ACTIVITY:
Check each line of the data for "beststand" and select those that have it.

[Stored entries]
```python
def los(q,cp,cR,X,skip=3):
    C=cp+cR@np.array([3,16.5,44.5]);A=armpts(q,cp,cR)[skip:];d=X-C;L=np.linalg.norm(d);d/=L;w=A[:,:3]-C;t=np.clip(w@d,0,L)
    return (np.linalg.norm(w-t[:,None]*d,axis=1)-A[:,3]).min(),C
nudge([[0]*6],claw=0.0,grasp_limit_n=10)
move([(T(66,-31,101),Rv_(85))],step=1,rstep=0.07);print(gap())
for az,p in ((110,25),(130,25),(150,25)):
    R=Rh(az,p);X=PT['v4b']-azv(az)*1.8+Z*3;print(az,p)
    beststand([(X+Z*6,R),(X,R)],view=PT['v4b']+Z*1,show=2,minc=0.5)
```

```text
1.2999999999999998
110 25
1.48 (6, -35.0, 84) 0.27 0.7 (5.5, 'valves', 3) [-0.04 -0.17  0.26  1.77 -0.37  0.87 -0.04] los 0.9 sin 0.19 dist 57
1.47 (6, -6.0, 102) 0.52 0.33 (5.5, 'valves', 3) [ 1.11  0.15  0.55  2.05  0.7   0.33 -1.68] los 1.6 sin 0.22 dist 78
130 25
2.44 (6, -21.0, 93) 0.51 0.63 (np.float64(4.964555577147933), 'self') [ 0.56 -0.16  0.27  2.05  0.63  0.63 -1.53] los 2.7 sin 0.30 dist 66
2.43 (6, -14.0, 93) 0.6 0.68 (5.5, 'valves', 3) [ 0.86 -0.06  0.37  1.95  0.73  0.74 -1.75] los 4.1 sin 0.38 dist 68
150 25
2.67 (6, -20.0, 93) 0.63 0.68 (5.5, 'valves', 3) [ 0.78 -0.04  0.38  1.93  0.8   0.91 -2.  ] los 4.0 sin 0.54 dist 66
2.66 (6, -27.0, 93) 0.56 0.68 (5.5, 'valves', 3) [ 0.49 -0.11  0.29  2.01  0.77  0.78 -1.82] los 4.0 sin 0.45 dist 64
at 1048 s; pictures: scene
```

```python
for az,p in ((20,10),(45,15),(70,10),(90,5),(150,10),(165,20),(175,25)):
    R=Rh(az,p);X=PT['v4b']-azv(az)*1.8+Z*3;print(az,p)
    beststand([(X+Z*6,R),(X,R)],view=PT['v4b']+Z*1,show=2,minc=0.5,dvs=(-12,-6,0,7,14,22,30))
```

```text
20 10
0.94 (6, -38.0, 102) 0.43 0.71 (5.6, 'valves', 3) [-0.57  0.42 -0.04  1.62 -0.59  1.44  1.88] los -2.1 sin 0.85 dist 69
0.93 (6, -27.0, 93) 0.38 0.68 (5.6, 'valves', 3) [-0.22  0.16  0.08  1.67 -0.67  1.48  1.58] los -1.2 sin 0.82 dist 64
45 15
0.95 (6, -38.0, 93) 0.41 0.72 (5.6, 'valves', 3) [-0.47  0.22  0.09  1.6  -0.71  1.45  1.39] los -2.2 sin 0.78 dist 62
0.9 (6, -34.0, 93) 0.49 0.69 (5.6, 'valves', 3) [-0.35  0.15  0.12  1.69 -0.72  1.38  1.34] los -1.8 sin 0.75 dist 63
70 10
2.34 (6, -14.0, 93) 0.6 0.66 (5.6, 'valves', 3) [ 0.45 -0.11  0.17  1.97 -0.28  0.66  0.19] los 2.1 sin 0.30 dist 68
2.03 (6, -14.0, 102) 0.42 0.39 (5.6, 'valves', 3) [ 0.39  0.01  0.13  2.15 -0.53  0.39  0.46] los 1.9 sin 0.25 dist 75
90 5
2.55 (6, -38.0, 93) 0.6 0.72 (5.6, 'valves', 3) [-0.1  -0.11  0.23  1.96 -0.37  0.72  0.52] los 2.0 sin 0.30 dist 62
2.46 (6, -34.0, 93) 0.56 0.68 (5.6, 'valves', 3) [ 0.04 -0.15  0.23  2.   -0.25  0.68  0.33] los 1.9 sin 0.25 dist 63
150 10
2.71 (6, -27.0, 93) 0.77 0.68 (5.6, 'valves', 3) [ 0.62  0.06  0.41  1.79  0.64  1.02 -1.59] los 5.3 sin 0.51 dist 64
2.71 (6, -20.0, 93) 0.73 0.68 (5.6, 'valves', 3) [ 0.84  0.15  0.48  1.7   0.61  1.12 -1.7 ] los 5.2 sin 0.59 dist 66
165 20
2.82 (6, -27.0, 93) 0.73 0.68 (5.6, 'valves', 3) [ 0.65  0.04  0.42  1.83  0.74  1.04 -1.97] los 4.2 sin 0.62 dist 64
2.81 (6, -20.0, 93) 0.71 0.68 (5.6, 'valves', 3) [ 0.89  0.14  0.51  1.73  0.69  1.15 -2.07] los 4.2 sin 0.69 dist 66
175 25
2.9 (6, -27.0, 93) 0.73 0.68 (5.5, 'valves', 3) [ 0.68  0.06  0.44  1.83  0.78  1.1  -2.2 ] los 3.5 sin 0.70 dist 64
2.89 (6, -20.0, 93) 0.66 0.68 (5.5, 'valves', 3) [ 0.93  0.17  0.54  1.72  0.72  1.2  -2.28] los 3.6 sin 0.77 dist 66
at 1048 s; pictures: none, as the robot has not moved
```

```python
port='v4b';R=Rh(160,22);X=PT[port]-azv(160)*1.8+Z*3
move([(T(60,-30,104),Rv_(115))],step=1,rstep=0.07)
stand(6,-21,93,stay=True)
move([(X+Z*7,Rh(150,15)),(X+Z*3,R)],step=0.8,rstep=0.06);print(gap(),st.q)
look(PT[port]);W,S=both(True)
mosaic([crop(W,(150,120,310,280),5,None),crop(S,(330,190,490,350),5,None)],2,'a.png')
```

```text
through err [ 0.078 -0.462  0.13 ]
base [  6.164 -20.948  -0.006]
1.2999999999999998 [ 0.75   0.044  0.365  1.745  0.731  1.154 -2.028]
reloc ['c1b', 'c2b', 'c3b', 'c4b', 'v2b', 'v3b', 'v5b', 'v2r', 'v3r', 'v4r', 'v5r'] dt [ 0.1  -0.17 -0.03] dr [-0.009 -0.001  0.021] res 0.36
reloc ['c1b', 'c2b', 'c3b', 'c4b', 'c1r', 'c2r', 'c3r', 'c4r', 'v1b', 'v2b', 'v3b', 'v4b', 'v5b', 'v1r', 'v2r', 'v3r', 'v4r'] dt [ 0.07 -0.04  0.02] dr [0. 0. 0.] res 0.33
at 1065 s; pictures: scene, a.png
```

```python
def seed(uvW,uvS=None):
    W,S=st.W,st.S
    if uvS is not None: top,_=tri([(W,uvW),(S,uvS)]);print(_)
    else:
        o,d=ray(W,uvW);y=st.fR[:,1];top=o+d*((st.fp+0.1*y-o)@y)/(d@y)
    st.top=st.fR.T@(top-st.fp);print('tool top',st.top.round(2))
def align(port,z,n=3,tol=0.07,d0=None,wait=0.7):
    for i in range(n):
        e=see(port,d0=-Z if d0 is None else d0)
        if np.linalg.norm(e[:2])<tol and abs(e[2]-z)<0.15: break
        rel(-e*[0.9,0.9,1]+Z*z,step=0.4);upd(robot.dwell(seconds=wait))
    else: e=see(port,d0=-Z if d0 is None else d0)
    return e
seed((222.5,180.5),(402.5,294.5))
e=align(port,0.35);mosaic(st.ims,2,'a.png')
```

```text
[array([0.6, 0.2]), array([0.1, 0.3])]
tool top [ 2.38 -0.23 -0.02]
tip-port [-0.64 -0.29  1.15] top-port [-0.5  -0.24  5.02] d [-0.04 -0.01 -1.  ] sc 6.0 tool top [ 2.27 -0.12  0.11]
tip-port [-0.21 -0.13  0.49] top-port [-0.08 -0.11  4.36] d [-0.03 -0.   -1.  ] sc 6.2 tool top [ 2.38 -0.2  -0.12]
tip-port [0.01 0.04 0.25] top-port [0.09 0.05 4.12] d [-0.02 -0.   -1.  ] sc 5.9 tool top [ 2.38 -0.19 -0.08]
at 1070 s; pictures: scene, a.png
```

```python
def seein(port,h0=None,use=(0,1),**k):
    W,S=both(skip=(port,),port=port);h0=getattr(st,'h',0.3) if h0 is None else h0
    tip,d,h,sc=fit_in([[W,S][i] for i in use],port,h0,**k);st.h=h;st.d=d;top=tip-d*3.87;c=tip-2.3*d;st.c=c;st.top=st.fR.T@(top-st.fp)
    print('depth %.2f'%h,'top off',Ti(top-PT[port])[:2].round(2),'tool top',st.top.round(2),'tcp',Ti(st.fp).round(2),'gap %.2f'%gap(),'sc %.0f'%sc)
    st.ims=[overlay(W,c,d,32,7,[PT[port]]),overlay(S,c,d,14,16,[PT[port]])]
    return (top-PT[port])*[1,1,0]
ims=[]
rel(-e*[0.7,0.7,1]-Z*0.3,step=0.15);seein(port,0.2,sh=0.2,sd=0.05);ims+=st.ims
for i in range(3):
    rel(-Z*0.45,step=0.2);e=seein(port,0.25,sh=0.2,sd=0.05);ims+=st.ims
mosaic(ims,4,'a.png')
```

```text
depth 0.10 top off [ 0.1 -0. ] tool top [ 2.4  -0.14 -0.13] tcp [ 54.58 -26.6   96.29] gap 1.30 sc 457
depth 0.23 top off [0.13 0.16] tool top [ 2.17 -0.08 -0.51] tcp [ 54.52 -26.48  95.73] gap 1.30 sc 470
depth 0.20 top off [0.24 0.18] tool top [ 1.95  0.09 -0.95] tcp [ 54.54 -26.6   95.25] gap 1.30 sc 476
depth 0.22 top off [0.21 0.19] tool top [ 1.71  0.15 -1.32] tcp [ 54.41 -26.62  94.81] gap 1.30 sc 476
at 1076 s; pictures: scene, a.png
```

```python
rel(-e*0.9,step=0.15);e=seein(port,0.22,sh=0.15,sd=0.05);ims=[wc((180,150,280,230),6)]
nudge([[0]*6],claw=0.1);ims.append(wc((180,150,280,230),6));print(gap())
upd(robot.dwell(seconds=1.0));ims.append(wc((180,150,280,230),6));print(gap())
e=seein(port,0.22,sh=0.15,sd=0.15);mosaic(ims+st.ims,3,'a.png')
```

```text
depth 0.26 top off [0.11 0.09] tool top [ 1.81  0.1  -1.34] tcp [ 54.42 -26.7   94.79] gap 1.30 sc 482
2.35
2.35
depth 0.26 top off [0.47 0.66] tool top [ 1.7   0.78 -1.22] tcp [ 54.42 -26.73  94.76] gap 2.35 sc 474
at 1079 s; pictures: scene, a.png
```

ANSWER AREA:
    beststand([(X+Z*6,R),(X,R)],view=PT['v4b']+Z*1,show=2,minc=0.5)
    beststand([(X+Z*6,R),(X,R)],view=PT['v4b']+Z*1,show=2,minc=0.5,dvs=(-12,-6,0,7,14,22,30))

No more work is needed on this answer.